Explanation of choose_criteria outputs

The output from the choose_criteria function is a named list where the first item ('totalarea') reports the total area in $km^2$ of the target cells and the second item ('solution_areas') reports the area represented (i.e., Euclidean distance of weighted matching variables is $\le 1$ between target and matched subset cells) for each set of matching criteria.

Perform matching

Use the multivarmatch function to perform multivariate matching. This function will match every target cell to one of the subset cells.

Explanation of multivarmatch arguments

Please also refer to the multivarmatch documentation.

• matchingvars A data frame representing all target cells. This data frame can be created using the makeInputdata function.

• subsetcells A data frame of subset cells with column names corresponding exactly to those in matchingvars. Rownames should be unique identifiers (unique means no repeats among all row names in targetcells and matchingvars.

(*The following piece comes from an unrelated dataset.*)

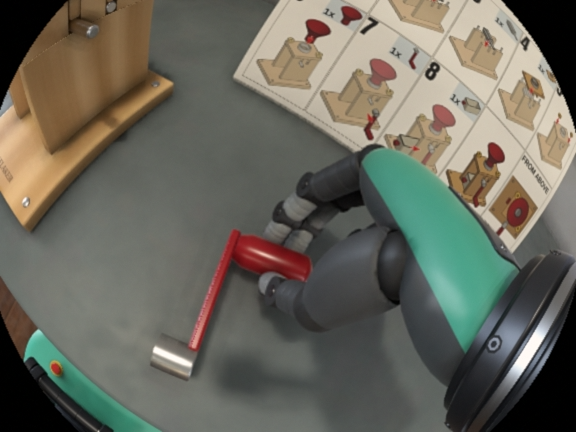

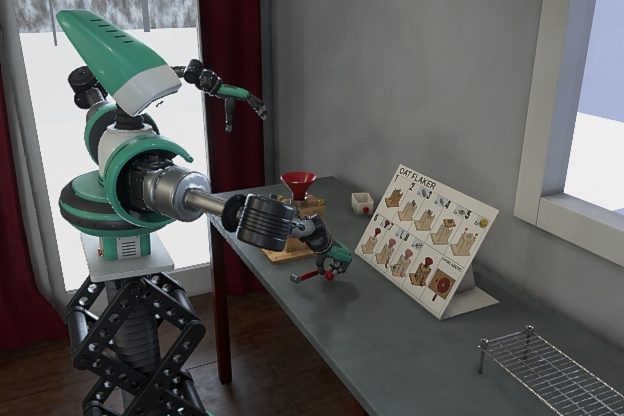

• criteria A vector of matching criteria that correspond to the matching variables. Matching criteria represent the maximum difference allowed for each variable between matched target and subset cells.

• matchingvars_id The name of the column that contains the unique identifiers for each target cell. If matchingvars is derived from the makeInputData, this will be "cellnumbers".

• subsetcells_id The name of the column that contains the unique identifiers for each subset cell. Note that these unique identifiers should be numbers, but they may be classified as characters. In particular, if there are repeats among the matchingvars_ids and the subsetcells_ids, you can paste "00" before the subsetcells_ids to ensure they are unique from the matchingvars_ids (as we did in this example).

• addpoints A boolean indicating whether the subset cells should be added to the map of matching quality as points.

• raster_template This is one of the rasters used to define the target cells and it is used as a template for creating a raster of matching quality.

• subset_in_target A boolean indicating if the subset cells are taken from the target cells. (FALSE in this example).

Note: the function below does not specify several additional arguments that are left as default values. These include:

• saveraster A boolean indicating if a raster of matching quality should be saved to file. (Defaults to FALSE).

• plotraster A boolean indicating if a raster of matching quality should be plotted. (Defaults to TRUE).

• filepath A destination for a raster of matching quality in the case where saveraster = TRUE. (Defaults to working directory).

• overwrite A boolean indicating if the raster::writeRaster function is allowed to overwrite existing files. (Defaults to FALSE).

# Create vector of matching criteria
criteria <- c(0.7,42,3.3,66,5.4,18.4)

# Find matches and calculate matching quality
quals <- multivarmatch(matchingvars, subsetcells, criteria = criteria,
                       matchingvars_id = "cellnumbers",
                       subsetcells_id = "site_id",
                       raster_template = targetcells[[1]],
                       subset_in_target = FALSE, addpoints = FALSE)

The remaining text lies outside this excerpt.